The pleasure of a gun dog's company in old age

As years pass for both hunter and companion, appreciation grows.

By Bill Klein

For the Minnesota Star Tribune
August 19, 2019 at 6:19AM
"Faithful Companion,'' painted by Minnesota artist Jim Killen of Owatonna. www.killencollection.com. ORG XMIT: MIN1908091054451655
A gun dog in old age provided a dignified subject when Minnesota artist Jim Killen of Owatonna painted “Faithful Companion.” (www.killencollection.com) (The Minnesota Star Tribune)

It's pure serendipity, the two of us being in our late 70s together. Neither of us ever planned on being old. Oh, there was the undeniable march of the calendar. But that was always something to be ignored. We didn't have time to think about aging, we had ducks to hunt.

Planned or not, here we are, both on the cusp of 80, both with beards long ago gone gray. He's got some arthritis in a leg that causes him to limp when there is rain in the forecast. Time to pay the piper for those youthful retrieves in icy November water. I've got a growing list of health issues that often come with the septuagenarian territory. What is — is.

Doc the black Labrador and I joined forces in 2008, when I plucked him and his wagging tail from a litter of eight in a local breeder's barn. If the old saw about being allowed one great dog in your life is true, Doc is mine. He could do it all afield. In addition to his remarkable retrieving skills, he had a passion for the sport of duck hunting to match mine. That is the indelible bond we carry forward into retirement.

Mornings these days stand in stark contrast to our duck camp. There the alarm jangled in the dark of night signaling the start of a frenetic race to beat dawn to the boat and blind. Toast-gulping, gear-grabbing, Thermos-filling chaos, all with an amped-up 80-pound retriever straining to go, go, go. In retirement, we're normally up at the crack of 8 o'clock, tending a more gentlemanly pace in our morning routine. Doc often chomps a Milk-Bone after he pads around his outdoor domain sniffing out the telltale scents of night-critter interlopers. I may linger over a third cup of coffee with the morning paper.

Let's be honest here. Neither Doc nor I has a plate piled high with mandatory activities. One another's company is enough to fill the day. As a companion, he is always grinning, tail-thumping happy. Always. There's a lesson there. I find his joy contagious.

My wife was raised in a home without pets. She was always a little nervous around big dogs.

Until Doc. He has a habit of nudging her hand with his nose until he's certain she loves him too.

The only time I have to raise my voice with Doc is to curb his insistence on introducing himself to every new person he sees. A certain FedEx driver pops out of his truck on our place armed with a pocketful of treats to distract dogs on his appointed rounds. Doc runs right past the dropped treat. He's far more interested in greeting the driver.

For me, Doc is an in-the-moment attachment to yesteryear's hunts; to the hundreds of hours we spent together in duck blinds; to wing shots made and missed; to heroic retrieves made in impossibly difficult conditions. When, on our current day walks, we flush a pair of mallards from our back pond, I see again that look. It's the look that speaks of his love for the hunt.

Oh, did we love the duck hunts. From early October on the Coteau des Prairies in North Dakota to the mid-November sloughs of South Dakota and in our own western Minnesota duck camp in between, we pursued waterfowl with a passion. We were truly the boys of autumn.

As I aged I found hunting partners harder to come by. Deaths, failing health and, frankly, fewer Minnesota ducks thinned the corps of friends I could talk into heading west.

The worst part of hunting alone is making a spectacular shot on a downwind greenhead with no one there to witness it. Doc was always there and anxious to "get back" for the retrieve.

Toward the end of our active hunting careers, bagging ducks became less important to us.

Watching a prairie sunrise from behind cattails; admiring freshly repainted decoys rigged just so on the water; enjoying one another's company was well worth the drive out and home. And being together now in our dessert days makes all those memories more vivid.

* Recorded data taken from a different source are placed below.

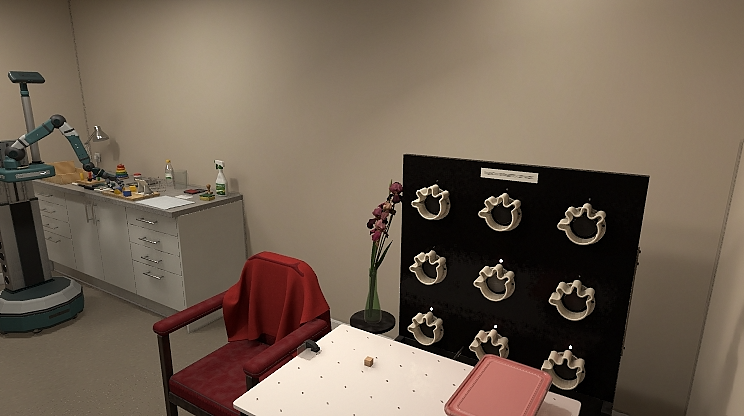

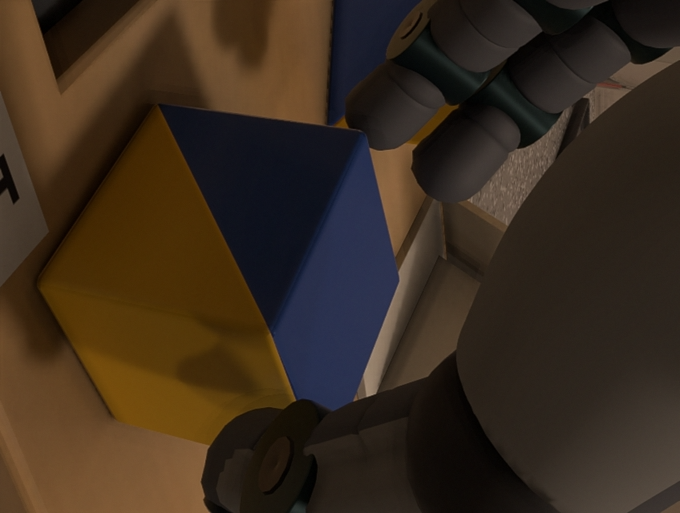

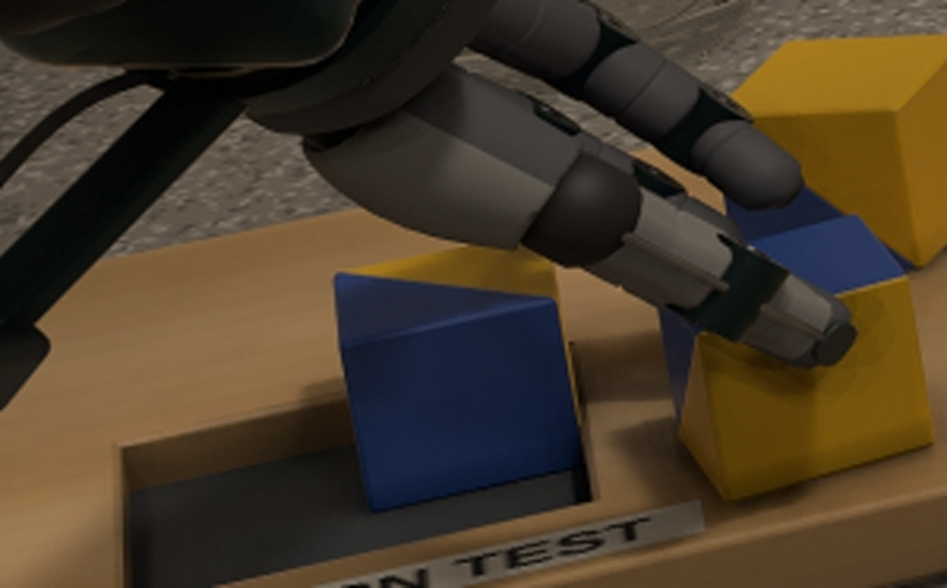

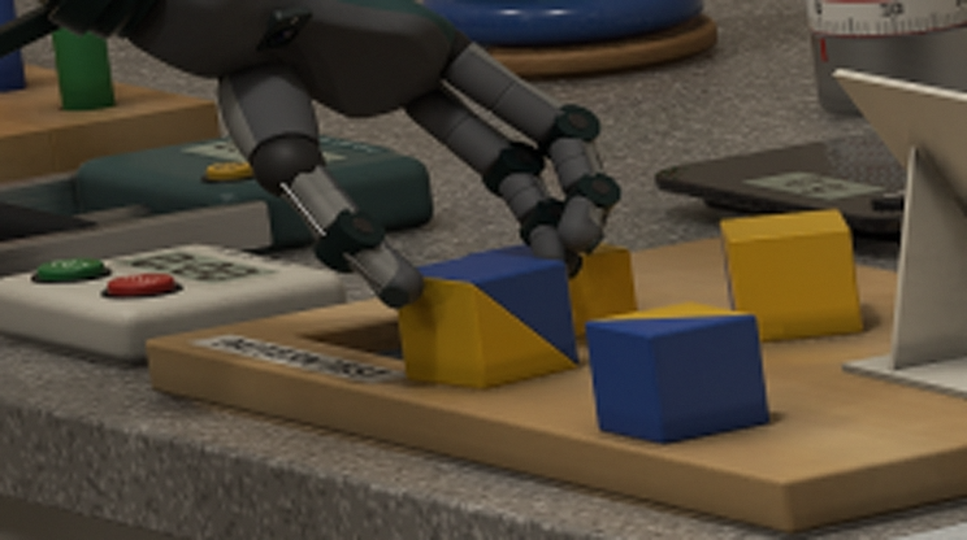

When Doc was in his prime he was recruited by his breeder and matched with a promising bitch as a stud dog. The resulting litter was predictably black, handsome and full of hunting DNA.

This means there's a good chance, now years later, that a litter of Doc's extended progeny is squirming under a heat lamp in some Upper Midwest barn. If you are a duck hunter looking for a gun dog, pick the puppy that can't stop wagging his tail.

Bill Klein is a retired executive and Twin Cities writer.